Here are some of the opinions of important authorities in the field of health regarding obesity.

Alfonso Torquati, MD, MS, Chairperson of the Rush University Medical Centre. April 11,2017. “ Obesity is absolutely a disease that requires a range of interventions and medical management…People may say just eat less, have will power but they just don’t understand that simple does not work for many people.”

Michael Gonzales-Campoy, MD, PhD, Medical Director and CEO of the Minnesota Centre for Obesity. “Obesity is a chronic genetically programmed disease. The environment in which we live, referred to as an obesogenic environment, certainly play a major permissive role in the expression of the many genes that lead to the accumulation of fat mass. As with any other chronic disease, obesity may be treated, managed, controlled, and even put into remission. But it can’t be cured.”

The World Health Organization (WHO), in its 2000 report “Obesity: Prevention and Managing the Global Epidemic.” Wrote: ”Obesity is a chronic disease, prevalent in both developed and developing countries and affecting children as well as adults. Indeed, it is now so common that it is replacing the more traditional public health concerns, including undernutrition and infectious disease, as one of the most significant contributors to ill health.”

The Obesity Society, provided on the AOA’S “Obesity is a Chronic Disease” “The American obesity Association believes that obesity is a disease. Obesity is an excess of fat. It is not defined as a behaviour. Consider this: most people can distinguish between smoking and lung cancer. One is a behaviour and one is a disease. Or problem drinking of alcohol and liver disease. One is a behaviour and one is a disease. Sunbathing without protection is a behaviour; skin cancer is a disease.

José Caro, MD, Vice President of Global Diabetes Care wrote on Jan.13, 2010: “Obesity is one of the most frequent and serious metabolic diseases. Furthermore, strategies for long-term reduction of body weight are largely ineffective. More than 90% of people who lose weight eventually regain it.”

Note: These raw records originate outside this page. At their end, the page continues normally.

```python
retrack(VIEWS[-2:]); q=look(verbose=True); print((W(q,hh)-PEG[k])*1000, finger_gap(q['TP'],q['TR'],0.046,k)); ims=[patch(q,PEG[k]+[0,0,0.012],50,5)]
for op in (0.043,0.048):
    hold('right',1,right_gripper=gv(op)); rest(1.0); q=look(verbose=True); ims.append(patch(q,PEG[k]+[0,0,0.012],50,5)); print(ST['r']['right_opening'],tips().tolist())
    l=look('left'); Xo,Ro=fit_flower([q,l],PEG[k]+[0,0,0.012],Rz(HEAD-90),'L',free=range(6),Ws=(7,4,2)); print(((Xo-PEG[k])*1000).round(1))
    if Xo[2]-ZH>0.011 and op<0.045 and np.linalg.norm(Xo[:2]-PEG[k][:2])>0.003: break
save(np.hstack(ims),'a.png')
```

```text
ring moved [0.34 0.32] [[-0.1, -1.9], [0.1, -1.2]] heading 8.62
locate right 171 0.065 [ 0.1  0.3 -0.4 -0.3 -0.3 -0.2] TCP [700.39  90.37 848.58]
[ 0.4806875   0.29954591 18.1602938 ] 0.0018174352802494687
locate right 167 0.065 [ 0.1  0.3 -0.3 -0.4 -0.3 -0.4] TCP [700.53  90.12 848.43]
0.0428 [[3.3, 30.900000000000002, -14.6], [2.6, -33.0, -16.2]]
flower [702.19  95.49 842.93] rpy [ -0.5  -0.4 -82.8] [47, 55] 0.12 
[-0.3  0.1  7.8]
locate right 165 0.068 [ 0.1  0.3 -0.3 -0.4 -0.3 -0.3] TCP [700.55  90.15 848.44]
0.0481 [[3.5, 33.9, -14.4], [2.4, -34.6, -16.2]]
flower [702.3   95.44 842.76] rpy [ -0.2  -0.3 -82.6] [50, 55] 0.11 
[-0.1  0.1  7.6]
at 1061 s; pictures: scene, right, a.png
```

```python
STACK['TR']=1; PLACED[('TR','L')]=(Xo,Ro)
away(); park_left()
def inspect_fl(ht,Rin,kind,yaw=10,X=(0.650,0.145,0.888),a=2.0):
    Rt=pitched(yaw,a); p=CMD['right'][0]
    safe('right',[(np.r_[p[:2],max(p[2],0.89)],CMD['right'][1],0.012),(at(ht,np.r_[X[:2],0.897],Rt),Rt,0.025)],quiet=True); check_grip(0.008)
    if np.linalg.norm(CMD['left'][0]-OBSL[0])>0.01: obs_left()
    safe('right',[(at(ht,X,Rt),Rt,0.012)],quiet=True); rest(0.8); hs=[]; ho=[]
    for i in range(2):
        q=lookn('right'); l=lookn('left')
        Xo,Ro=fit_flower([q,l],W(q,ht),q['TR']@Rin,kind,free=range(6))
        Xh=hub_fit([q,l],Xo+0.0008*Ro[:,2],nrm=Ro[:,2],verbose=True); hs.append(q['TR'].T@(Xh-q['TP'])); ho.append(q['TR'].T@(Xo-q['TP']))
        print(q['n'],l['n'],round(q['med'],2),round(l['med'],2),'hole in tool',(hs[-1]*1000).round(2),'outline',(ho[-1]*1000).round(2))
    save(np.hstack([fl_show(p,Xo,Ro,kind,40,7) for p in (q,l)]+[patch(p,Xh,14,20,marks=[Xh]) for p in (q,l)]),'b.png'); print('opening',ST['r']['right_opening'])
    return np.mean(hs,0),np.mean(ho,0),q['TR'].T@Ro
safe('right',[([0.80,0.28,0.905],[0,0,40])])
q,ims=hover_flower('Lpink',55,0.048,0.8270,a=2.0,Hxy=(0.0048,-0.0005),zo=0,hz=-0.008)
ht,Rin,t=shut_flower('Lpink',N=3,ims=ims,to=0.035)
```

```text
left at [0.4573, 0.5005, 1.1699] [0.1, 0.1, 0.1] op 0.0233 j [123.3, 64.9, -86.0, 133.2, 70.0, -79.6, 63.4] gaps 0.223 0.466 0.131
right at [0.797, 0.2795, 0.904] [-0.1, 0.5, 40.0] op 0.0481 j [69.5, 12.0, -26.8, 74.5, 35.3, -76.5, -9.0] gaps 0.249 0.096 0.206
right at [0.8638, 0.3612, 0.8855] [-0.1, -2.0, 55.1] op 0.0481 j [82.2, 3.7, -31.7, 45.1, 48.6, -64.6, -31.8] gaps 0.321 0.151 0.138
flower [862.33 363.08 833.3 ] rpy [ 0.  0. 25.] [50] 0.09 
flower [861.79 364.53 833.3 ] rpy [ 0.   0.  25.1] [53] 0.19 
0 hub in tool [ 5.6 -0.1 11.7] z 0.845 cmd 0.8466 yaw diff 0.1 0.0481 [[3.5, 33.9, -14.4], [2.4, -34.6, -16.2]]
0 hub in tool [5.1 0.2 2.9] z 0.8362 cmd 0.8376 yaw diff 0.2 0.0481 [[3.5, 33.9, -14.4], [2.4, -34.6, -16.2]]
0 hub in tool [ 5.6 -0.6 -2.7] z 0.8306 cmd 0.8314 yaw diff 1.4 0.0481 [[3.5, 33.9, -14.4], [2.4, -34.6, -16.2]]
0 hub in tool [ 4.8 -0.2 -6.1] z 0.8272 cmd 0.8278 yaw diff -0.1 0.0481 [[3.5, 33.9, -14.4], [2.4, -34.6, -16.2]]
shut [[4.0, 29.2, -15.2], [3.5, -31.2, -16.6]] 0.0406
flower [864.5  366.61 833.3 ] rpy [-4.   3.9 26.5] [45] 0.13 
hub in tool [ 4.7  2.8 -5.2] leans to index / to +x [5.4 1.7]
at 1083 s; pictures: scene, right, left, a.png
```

In 2016 more than 1.9 billion adults, 18 years and older were overweight. Of these over 650 million were obese. 39% of adults, 18 years  and older were overweight in 2016., and 13% were obese.

Most of the world population live in countries were overweight and obese kills more people than underweight.



Some patients find that diet and exercise is not a viable option, for these patients anti-obesity drugs can be a last resort. Some prescriptions weight loss drugs are stimulants, which are recommended only for short term use and these are of limited usefulness for the extremely obese patients, who might need to reduce weight  over months or years.

As far as Samoa is concerned, we have obese people in great numbers, and per the above definition, there are all considered  diseased people. And the name of their disease? is obesity.

Heading the list is our beloved P.M. who fortunately or unfortunately is in good or bad company with the rest of the obese population. Should we fly them over to N.Z. for a three week check up? I doubt it. 

Our P.M. had a Septic  Shock due to his immune system not well. Besides he is obese, and if he says he is not diabetic he might have a skin problem. Do I sound like a doctor? No. I read and come out with my own conclusions. You can do the same.

 And when “that” time comes, most probably sooner than later, all will end up in heaven, God will not discriminate against them. Because we are a Christian State; incest and corruption included. After all, that food that has been eaten in excess, was paid for. And all those who are doing it or plan to do it “they know what they are getting into”.

*Orlando Huaman is a freelance writer, Malololelei.